Что-то ностальгией потянуло от моих воспоминаний, хотя не хочу возвращаться и не вернусь. Прощайте, жареные грибочки, прощай, рюмка водки! Привет, тонкие вина и зелёные клёцки! Прощайте, русские мальчики в кожаных куртках, рвущие жилы в погоне за баксами! Я теперь валютная девочка! Только я не продавалась за валюту, я заработала её тряпкой и пылесосом.
Вот так и сижу. Сидела у окошка в своей далёкой теперь и милой Белоруссии, сидела в Майами в знойном стеклянном доме. И сегодня вдруг меня остро пронзила мысль: «Неужели я приехала в Америку для того, чтобы таскать мешок с мусором за этой сумасшедшей старухой?»
Я подняла голову и увидела вечернее розовое небо, догорающее над крышами, и ребёнка на балконе, и одинокую машину, и горстку белых голубей.
Сижу у окна в переулке возле Брайтона, смотрю на маленький дворик, на стену соседнего дома, на деловых белок. Смотрю и успокаиваю себя. Ну, что тебе ещё надо? Сыта и покойна, сиди себе и пиши! Сколько времени я высвободила для себя! Я не стою в очередях за маслом и крупой, я не езжу на работу в другой конец города, я не хожу в прачечные и ремонтные мастерские, я не стою у плиты и не ломаю голову, как запастись картошкой на зиму и у кого «стрельнуть» до получки. Я свободна от этого. Но я не свободна в другом. Я не могу выйти пособирать осенние листья, я не могу праздно болтаться по улицам города, разглядывая людей и себя в отражениях витрин. Ну, что ж.

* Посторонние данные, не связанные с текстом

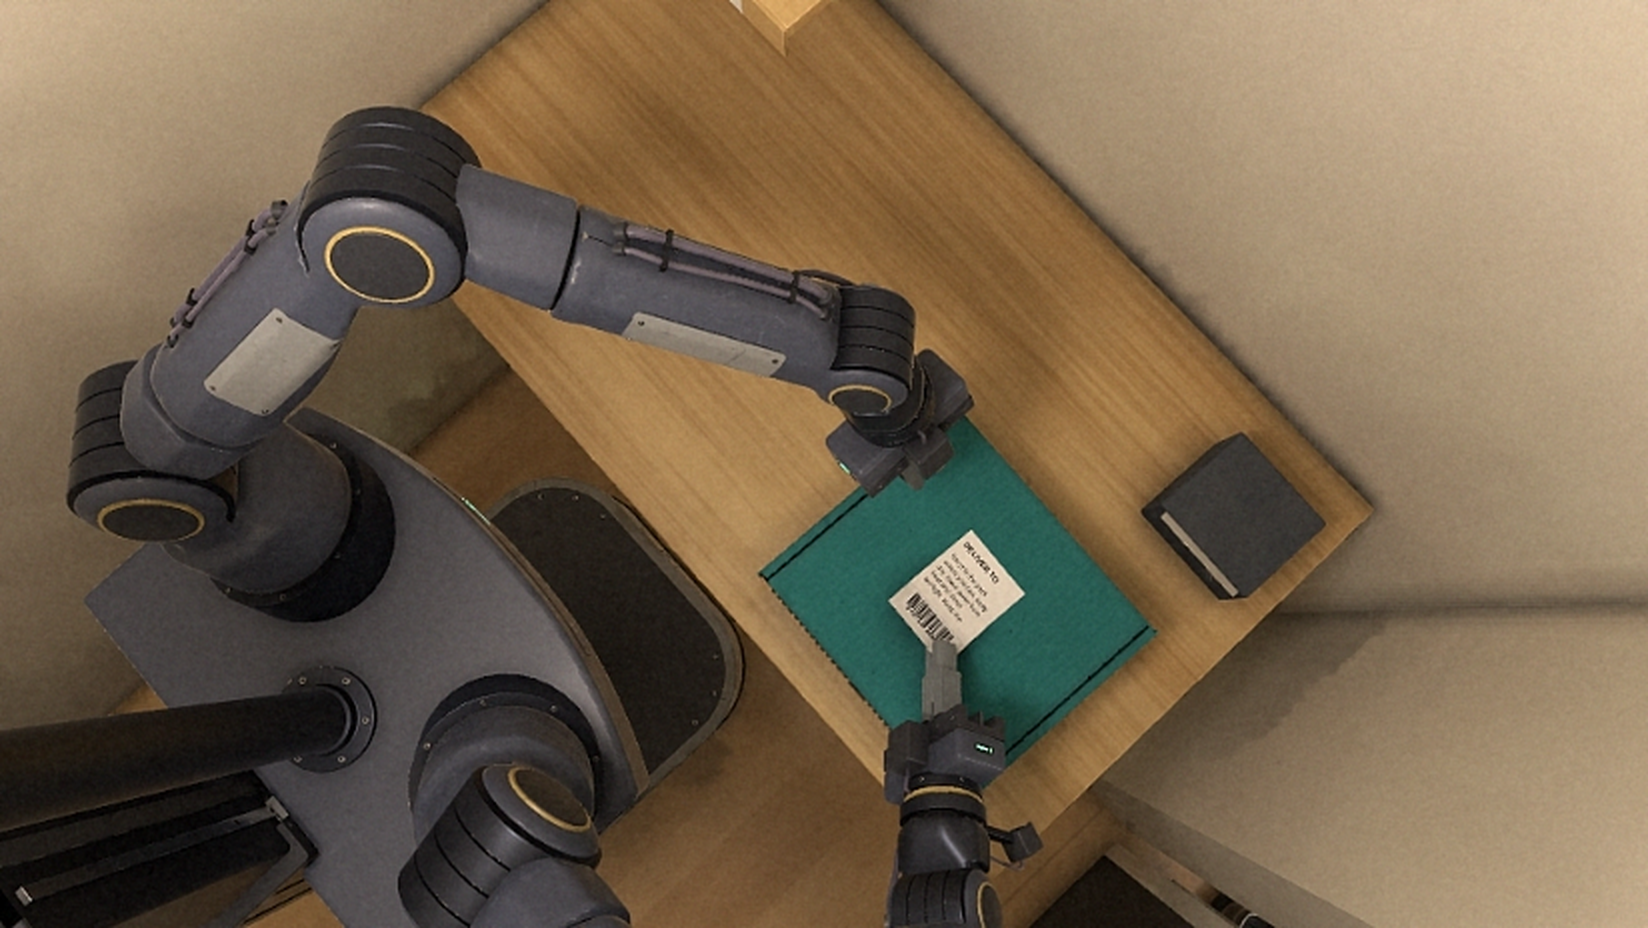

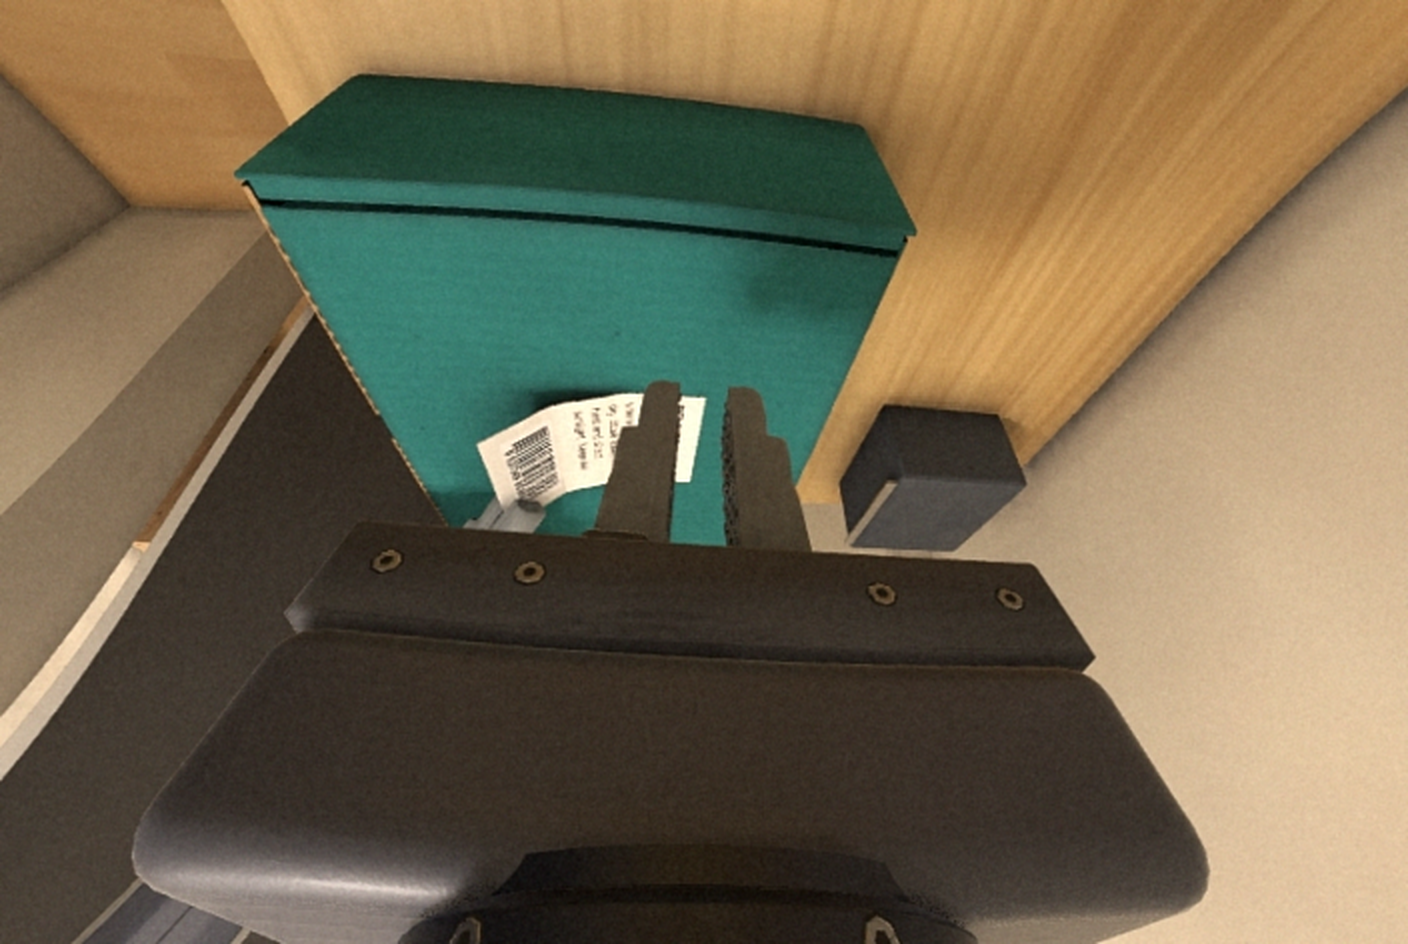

Зато я обладательница Времени. Его так мало. И я спешу. Всё что-то вяжу, всё что-то пишу на этих белых листках. Всё что-то хочу сказать. Вы поняли что?
И мои записки — как бег по пересечённой местности. Я всё бегу, всю жизнь. Мне кажется, что я ещё не добежала. Что это что-то вот-вот оно, за поворотом. А что это будет, я не знаю.